CSIS : Le problème de la vague de manifestations en raison de la crise de confiance au gouvernement
ARTA - Les vagues de manifestations qui se sont produites ces derniers temps dans diverses villes d’Indonésie, allant de Pati, Bone, Jakarta à Makassar, reflètent les troubles socio-économiques qui se renforcent dans la communauté.
Y a écrit : Des milliers de personnes sont montées dans la rue pour protester contre des politiques gouvernementaux jugées injustes et moins sensibles à la situation.
an, chercheur principal du département économique du CSIS, Deni Friawan, a déclaré que les manifestations se sont réchauffées après la mort d’affan Kurniawan, un chauffeur d’un taxi moto en ligne, au milieu de la manifestation.
il, a déclaré que les manifestations n’étaient pas une réaction momentanée, mais plutôt une accumulation de confiance dans le gouvernement.
« L’essentiel du problème est une crise de confiance dans le gouvernement en raison de l’effondrement de la légitimité budgétaire », a déclaré Deni lors d’une discussion publique intitulée « Réveil des rues: notre test de la démocratie et de notre économie » en ligne, mardi 2 septembre.

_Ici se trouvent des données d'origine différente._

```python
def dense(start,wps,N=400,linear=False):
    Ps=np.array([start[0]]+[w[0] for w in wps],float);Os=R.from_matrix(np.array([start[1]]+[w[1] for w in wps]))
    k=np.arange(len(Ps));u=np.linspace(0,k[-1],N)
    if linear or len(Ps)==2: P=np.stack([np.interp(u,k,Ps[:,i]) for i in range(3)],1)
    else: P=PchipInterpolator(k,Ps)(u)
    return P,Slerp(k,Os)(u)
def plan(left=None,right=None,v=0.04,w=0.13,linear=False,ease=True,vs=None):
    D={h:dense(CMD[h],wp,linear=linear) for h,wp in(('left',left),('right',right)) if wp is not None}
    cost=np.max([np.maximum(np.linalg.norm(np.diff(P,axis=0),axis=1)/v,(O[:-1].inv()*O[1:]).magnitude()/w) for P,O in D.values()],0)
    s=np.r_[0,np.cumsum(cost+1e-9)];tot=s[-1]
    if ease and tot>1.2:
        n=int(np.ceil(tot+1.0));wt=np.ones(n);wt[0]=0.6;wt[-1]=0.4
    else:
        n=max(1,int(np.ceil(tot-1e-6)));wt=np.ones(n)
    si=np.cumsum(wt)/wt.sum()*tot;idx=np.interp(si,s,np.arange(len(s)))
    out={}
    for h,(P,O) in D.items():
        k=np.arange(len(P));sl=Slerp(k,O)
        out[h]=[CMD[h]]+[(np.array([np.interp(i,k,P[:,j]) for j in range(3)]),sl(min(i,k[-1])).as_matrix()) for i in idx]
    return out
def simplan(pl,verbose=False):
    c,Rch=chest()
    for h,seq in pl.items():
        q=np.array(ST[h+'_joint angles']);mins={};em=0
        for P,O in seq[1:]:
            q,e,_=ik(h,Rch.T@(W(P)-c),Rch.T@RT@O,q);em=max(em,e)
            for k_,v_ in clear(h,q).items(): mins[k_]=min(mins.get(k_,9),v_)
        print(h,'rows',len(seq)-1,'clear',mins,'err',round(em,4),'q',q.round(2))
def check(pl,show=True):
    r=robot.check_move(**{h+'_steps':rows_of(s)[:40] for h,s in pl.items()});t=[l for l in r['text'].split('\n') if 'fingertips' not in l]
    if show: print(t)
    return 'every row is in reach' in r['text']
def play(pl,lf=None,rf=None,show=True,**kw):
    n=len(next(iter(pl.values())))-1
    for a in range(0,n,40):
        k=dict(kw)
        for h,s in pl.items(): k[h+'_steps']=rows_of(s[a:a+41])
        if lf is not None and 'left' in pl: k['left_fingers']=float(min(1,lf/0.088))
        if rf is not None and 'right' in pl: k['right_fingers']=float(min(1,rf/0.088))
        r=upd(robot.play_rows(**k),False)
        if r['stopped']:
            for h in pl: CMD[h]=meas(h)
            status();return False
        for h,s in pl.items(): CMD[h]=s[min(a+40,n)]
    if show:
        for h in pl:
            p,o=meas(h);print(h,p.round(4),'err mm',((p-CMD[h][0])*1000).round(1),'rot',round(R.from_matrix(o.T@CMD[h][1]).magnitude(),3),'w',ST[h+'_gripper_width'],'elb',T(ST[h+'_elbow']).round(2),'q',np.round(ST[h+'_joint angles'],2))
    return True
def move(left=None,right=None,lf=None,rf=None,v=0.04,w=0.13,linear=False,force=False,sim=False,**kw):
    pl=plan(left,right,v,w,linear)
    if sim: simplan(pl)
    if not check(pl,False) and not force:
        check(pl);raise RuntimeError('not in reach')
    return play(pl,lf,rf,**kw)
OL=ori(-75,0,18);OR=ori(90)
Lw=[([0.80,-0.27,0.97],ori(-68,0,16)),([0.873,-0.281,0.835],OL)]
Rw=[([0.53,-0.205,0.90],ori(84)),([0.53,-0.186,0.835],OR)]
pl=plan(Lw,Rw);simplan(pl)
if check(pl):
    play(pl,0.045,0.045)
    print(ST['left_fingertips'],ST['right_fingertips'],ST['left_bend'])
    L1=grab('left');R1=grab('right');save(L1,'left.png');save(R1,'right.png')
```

Deni dit que le public est invité à payer des impôts et à accepter l’efficacité budgétaire, mais le gouvernement semble en effet bouleversé, par exemple en augmentant le nombre de ministères et d’institutions, en augmentant les salaires des fonctionnaires et en maintenant des postes dans les entreprises publiques qui sont considérées comme inefficaces.
rénal « Dans la théorie économique politique, nous savons que les impôts sont des contrats sociaux entre le peuple et l’État. Ici, les résidents seront prêts à payer des impôts lorsqu’ils sont confiants que l’État se réciprocera sous la forme de services publics, de la stabilité et de la justice. Malheureusement, le sens de justice s’effondre aujourd’hui en raison des contraintes aux politiques gouvernementales », a-t-il déclaré.
Deni a également souligné que l’inégalité économique reste élevée. Bien que la croissance économique nationale soit stable de l’ordre de 5%, la croissance est intense en capital et inégale.
, le ratio gini est toujours à 0,39, ce qui montre une imégalité significative. Bien que le taux de pauvreté diminue, de nombreuses sociétés sont au seuil de la pauvreté.
rénal. Cette condition rend les résidents vulnérables aux réglementations économiques, y compris à l’inflation alimentaire. Le prix du riz, par exemple, est actuellement de l’ordre de 14 000 IDR à 18 000 IDR par kilogramme, contre les affirmations du gouvernement sur l’augmentation des stocks et de la production.
alement, en termes d'emploi, bien que le taux de chômage soit faible, le taux de chômage augmente réellement et la qualité des emplois est inadéquate.
arros : la plupart des emplois sont dans des secteurs informels, les revenus stagnants ne sont pas équilibrés avec l'augmentation des coûts de vie.
sous cette pression, les politiques budgétaires du gouvernement sont considérées comme de plus en plus injustes. Le budget de l’aide sociale diminue, tandis que les dépenses pour des projets coûteux tels que le gouvernement numérique du Mercusuar (MDG) et les dépenses de défense augmentent sans une transparence adéquate.
rénitatif gratuit et nutritif (MBG) est passé de 107 000 milliards de roupies à 335 billions de roupies, absorbant 44% du budget de l’éducation. Les dépenses en matière de défense et de sécurité ont atteint 565 000 milliards de roupies, soit 19% du budget de l’État », a-t-il déclaré.
Deni a également critiqué le plan d’augmentation des cotisations du bpjs et de la flambée des salaires et des avantages des membres de la RPD jusqu’à 1,4 milliard de roupies par mois / membre, s’il est calculé tous les avantages et installations.
an : « Le problème est de savoir comment le budget est dépensé et comment la responsabilité après la transparence n’est toujours pas claire à ce jour », a expliqué Deni.
Deni a en outre averti, sans justice fiscale et une direction politique plus pro-raciste, la vague de manifestations pourrait être un signe initial d’instabilité sociale plus large en Indonésie.
na, “La vague de protestation qui s’est produite aujourd’hui n’est rien d’autre que le rejet de l’inégalité et des contrats sociaux qui sont aujourd’hui très médiatisés et injustes. En bref, ces manifestations sont une accumulation d’anxiété concernant les difficultés de la vie qui sont de plus en plus réprimantes et une déception concernant le pays qui se sent de plus en plus désespérément aujourd’hui », a-t-il conclu.